Now a massive chunk of that SPD chip is being written as ZERO; meaning it's largely unused space. Why not do something with that extra space and utilize it for our new products to offer you guys better options and alternatives ?

Since most memory is configured at JEDEC specifications, the standard timings are not exactly enthusiast presets. Most of us know, we can do a heck of a lot more with memory timings and frequencies than the rather safe JEDEC SPD settings your BIOS uses by default.

Once you overclock the system bus, your memory clock will run faster in MHz also. A higher FSB usually means that we'll need slower timings and/or different voltages, that kind of information could be stored into the SPD in several profiles.

So basically, additional non-JEDEC specified timings related towards a certain clock frequency or related to multipliers/dividers/voltages/drive strengths will be stored on that unused SPD space. This way that memory can be setup in a different way with the click of a button, or even better: Detected by your nForce 780i mainboard and set automatically. Now this is why you see NVIDIA slapped all over the memory, SLI Ready is a feature that can be found on the more expensive Series 6/7 NFORCE products from NVIDIA.
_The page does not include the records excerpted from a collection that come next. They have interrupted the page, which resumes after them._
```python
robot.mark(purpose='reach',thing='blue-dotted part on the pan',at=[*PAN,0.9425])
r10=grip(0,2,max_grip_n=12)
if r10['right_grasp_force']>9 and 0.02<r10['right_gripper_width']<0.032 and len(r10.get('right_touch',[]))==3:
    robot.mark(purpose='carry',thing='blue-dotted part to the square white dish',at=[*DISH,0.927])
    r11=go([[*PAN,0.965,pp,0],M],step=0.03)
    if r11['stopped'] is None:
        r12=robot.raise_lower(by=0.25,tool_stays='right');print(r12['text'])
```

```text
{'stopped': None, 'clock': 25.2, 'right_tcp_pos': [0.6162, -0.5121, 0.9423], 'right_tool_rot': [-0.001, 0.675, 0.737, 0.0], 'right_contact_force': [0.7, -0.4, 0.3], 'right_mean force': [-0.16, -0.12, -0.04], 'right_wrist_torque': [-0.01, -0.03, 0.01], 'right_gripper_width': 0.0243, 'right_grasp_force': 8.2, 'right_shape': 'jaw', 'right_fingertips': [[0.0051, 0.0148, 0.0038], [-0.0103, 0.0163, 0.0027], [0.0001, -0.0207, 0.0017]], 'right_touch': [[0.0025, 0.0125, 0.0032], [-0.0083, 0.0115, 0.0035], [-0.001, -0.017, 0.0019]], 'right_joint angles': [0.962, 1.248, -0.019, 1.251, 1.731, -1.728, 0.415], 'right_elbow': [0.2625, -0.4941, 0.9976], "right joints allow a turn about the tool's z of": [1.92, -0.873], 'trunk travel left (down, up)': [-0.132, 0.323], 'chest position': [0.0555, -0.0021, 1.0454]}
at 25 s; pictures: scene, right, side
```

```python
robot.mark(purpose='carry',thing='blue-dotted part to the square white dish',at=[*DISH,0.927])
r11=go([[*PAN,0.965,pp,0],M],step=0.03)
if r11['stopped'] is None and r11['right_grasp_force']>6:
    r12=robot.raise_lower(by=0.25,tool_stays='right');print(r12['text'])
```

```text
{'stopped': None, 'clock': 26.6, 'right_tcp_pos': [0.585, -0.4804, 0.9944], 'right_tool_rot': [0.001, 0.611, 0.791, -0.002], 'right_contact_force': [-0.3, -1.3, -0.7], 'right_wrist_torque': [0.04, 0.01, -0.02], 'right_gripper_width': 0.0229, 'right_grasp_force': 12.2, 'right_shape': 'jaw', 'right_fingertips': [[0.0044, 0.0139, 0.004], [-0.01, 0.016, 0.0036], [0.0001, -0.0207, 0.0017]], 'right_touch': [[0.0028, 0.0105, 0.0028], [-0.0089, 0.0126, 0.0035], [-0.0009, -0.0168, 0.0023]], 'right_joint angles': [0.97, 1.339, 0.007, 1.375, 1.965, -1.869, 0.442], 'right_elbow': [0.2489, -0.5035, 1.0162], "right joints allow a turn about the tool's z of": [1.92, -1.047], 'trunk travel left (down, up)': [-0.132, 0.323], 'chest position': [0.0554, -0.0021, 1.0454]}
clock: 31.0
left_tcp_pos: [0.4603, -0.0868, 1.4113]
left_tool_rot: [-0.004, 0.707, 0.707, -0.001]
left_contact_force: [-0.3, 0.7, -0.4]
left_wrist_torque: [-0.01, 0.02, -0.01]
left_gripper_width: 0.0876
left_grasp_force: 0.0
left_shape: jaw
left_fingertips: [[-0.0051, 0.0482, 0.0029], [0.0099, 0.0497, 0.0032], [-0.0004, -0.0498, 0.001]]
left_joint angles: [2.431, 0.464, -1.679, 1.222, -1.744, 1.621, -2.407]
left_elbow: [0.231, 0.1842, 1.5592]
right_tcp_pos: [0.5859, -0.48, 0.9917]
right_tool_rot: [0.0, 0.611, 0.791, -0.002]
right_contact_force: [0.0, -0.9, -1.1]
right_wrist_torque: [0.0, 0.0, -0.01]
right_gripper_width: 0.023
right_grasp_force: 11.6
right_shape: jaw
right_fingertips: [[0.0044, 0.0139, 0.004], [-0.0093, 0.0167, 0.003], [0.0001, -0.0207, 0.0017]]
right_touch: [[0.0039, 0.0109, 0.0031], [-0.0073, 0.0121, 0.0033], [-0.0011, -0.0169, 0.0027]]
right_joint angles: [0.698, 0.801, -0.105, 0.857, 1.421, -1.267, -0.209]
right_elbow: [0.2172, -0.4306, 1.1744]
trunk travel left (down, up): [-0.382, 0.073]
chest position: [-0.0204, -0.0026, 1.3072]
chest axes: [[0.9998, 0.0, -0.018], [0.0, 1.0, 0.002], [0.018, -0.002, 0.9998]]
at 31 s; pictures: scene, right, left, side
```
So in short: go into the BIOS, and you can tweak memory really easy. It's a reasonably fool proof method of getting the best out of your DDR2 memory with an NFORCE series 680/780 mainboard. Obviously you can manage memory timings and everything related to it manually as well. This is just an extra feature. Look out in the stores for memory with a "SLI Ready" logo and I honestly think this is a great feature.

OCZ Technology SLI-Ready Edition 4GB PC2-6400 DDR2 DIMM Dual Channel Kit

 

RAID Storage
nForce 780i offer you six native SATA 3Gb/s drives. Why is that number six important you ask ? Well, this mainboard is RAID compatible (0,1, 0+1, 5). As  you can see you can make a dual RAID 5 solution as RAID 5 requires a minimum of three drives. Obviously it is recommended that all drives on the system should be of the same size.

RAID 5 is the version most often recommended as it takes a number of disks, stripes them together, and puts a parity section on each disk. Therefore if one drive went down, the information is still stored on another disk using parity. Next to that Performance is very close to RAID 0 / Striping]

Also I should mention the MediaShield UI, the RAID unit/SATA connections are hot swappable, meaning you can pull out or insert the plug when the system is powered on. The minute a driver fails or will get unplugged the NVIDIA MediaShield sentinel will pop up and show you what drive/connection has gone bad.

The image shows the hard drive connector ports and provides a visual indication of the location and status of the drives as follows:

  • Red rectanglered denotes a failed drive.
  • Green rectanglegreen denotes a healthy hard drive.
  • Yellow rectangleyellow denotes a member of a failed RAID array, but is not the cause of the failure.
  • No color rectangleunconnected ports have no visual indication.

And now then there is the power of RAID 5... if one of the drives fails, the system can continue to run by just writing to one drive. Since you have hot swappable drives, you could pull out the bad drive, plug in a new one and the system is back to its normal state. So you have the media shield alerting you what drive is broken, without disabling the system you swap the driver and bam, it's rebuilding the storage array. Effectively you can now setup two RAID 5 units, or just 0, 1, 0+1.